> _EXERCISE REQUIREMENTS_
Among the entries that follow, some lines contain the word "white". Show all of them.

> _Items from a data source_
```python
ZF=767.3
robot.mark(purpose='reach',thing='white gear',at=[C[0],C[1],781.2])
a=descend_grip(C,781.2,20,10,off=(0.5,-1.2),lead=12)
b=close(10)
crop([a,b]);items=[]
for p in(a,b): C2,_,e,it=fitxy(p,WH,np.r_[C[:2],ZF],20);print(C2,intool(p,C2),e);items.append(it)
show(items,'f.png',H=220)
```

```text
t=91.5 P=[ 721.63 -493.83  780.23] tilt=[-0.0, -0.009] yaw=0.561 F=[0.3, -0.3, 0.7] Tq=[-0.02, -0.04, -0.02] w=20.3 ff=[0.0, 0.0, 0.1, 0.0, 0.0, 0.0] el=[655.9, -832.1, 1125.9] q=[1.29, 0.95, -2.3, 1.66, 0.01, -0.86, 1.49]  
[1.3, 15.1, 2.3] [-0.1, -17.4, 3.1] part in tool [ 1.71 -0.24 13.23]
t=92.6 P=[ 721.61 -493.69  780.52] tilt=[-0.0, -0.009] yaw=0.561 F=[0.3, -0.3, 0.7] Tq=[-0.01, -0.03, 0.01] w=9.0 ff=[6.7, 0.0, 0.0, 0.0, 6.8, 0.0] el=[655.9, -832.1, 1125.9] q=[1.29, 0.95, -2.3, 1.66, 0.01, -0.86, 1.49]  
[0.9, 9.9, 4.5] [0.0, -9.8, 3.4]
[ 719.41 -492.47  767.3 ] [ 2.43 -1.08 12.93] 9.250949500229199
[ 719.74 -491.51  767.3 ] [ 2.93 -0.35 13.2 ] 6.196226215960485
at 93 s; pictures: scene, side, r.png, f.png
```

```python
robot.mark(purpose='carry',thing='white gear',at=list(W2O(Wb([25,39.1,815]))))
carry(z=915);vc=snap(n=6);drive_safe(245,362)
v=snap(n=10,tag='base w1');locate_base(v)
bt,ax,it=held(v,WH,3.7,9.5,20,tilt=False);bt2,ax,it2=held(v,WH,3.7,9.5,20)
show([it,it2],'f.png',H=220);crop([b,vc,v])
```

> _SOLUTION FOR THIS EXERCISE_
robot.mark(purpose='reach',thing='white gear',at=[C[0],C[1],781.2])
robot.mark(purpose='carry',thing='white gear',at=list(W2O(Wb([25,39.1,815]))))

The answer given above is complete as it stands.